Immunologe und Studienleiter Winfried F. Pickl erklärt: „Bei letzterer Gruppe konnten wir zudem feststellen, dass vom Geruchs- und Geschmacksverlust vermehrt Personen mit einem ‚jungen Immunsystem‘ betroffen sind.“ Jung bezieht sich in diesem Zusammenhang nicht auf das Alter des Patienten.  Wie ‚jung‘ ein Immunsystem ist, wurde anhand der kürzlich aus dem Thymus (die Thymusdrüse ist ein wichtiger Bestandteil des Immunsystems) ausgewanderten T-Lymphozyten (Immunzellen) bestimmt. „Das heißt, wir konnten ganz klar systemische (beispielsweise Gruppe 1 und 3) von organspezifischen Verlaufsformen (zum Beispiel Gruppe 6 und 7) der primären Covid-19-Erkrankung abgrenzen.“ Die systemischen Symptome sind vor allem Fieber und Müdigkeit – sie betreffen den ganzen Körper. Dazu komme auch die Lungenproblematik, also die Unterversorgung mit Sauerstoff, die sich auf den kompletten Organismus auswirke, erklärt Pickl.

Die Erkenntnisse aus der Studie bedeuten nicht, dass es nicht auch Überlappungen zwischen den sieben identifizierten Gruppen geben könnte. Es gibt Zusammenhänge zwischen den verschiedenen Symptomen und den Reaktionen des Immunsystems: Genesene, die unter dem Verlust des Geschmacks- und Geruchssinns litten, wiesen einen höheren Spiegel von T-Lymphozyten im Blut auf. Eine Covid-19-Infektion mit hohem Fieber korreliert mit dem Immunologischen Gedächtnis des Körpers.

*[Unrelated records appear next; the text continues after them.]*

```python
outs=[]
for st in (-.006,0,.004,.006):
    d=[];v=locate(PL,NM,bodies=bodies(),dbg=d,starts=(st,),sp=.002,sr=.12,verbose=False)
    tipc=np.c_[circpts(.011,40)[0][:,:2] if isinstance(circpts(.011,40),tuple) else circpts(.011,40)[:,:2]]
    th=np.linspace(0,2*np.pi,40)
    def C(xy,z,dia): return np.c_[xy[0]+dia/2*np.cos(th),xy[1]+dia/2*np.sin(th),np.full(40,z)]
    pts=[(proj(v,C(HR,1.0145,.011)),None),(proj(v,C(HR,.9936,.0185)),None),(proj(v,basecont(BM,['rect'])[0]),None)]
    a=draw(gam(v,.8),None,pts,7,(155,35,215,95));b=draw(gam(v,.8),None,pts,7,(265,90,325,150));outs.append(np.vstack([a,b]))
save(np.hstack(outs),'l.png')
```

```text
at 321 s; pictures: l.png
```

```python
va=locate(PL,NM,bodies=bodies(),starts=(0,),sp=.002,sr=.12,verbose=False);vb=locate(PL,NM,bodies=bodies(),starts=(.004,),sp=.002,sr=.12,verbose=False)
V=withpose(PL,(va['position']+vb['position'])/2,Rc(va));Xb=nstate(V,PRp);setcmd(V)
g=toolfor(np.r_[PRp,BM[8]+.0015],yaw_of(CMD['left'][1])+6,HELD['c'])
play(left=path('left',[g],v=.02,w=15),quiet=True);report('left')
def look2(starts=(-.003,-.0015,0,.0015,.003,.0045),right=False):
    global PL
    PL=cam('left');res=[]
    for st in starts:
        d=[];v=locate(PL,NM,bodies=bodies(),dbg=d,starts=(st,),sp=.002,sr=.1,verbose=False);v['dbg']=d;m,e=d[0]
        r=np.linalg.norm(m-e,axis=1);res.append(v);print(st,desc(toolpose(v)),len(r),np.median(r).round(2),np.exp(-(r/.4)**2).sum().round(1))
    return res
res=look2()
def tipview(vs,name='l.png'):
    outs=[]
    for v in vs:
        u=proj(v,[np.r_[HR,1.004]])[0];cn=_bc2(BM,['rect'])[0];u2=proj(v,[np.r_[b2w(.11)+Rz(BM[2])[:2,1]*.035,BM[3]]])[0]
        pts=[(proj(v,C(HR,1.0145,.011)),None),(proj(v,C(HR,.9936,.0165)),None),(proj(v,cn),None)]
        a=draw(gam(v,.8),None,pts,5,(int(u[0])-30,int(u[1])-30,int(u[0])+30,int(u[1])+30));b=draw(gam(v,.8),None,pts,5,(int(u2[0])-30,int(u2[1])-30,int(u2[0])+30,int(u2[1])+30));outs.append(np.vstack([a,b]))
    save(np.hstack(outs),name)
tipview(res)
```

Veränderungen im Blut nachgewiesen

Covid-19 hinterlässt einen Fingerabdruck im Blut: Bei den Genesenen konnten die Wissenschaftler Veränderungen im Blut nachweisen, die die Infektion zurückgelassen hat. Die Anzahl der Granulozyten, sie gehören zur Gruppe der weißen Blutkörperchen und sind im Immunsystem für die Bekämpfung von bakteriellen Krankheitserregern zuständig, ist in der Covid-19-Gruppe signifikant niedriger, so Pickl. „Dafür entwickelten die CD4- und CD8-Immunzellen [die Rezeptoren helfen dem Körper dabei, Krankheitserreger und körpereigene Zellen zu erkennen und zu unterscheiden] ein Gedächtnis und CD8-T-Zellen bleiben stark aktiviert. Das zeigt, dass sich das Immunsystem auch viele Wochen nach der ersten Infektion immer noch mit der Krankheit intensiv auseinandersetzt.“

Dass nach einer Erkrankung nur wenige Granulozyten im Blut nachweisbar sind, komme auch bei anderen viralen Infekten wie den Masern vor. Allerdings sei es ungewöhnlich, dass dies auch noch so lange (zehn Wochen) nach der Erkrankung der Fall sei, sagt Pickl. Eine mögliche Erklärung: Das Immunsystem bildet Antikörper gegen die Granulozyten. Heißt: Der Körper greift die eigenen Abwehrzellen an. „Wir haben außerdem festgestellt, dass regulatorische T-Lymphozyten bei den Covid-19-Patienten dramatisch vermindert sind. Diese T-Zellen treten immer auf den Plan, wenn im Körper eine akute Entzündung abklingt. Sie tragen dazu bei, dass die Entzündung abflaut. Sie wirken also wie eine Bremse im Immunsystem." Der Mangel an den T-Lymphozyten ist ein Hinweis auf den Ausbruch einer Autoimmunerkrankung. Die Wissenschaftler wollen diese beiden Hypothesen nun mit weiterer Forschung untersuchen und prüfen.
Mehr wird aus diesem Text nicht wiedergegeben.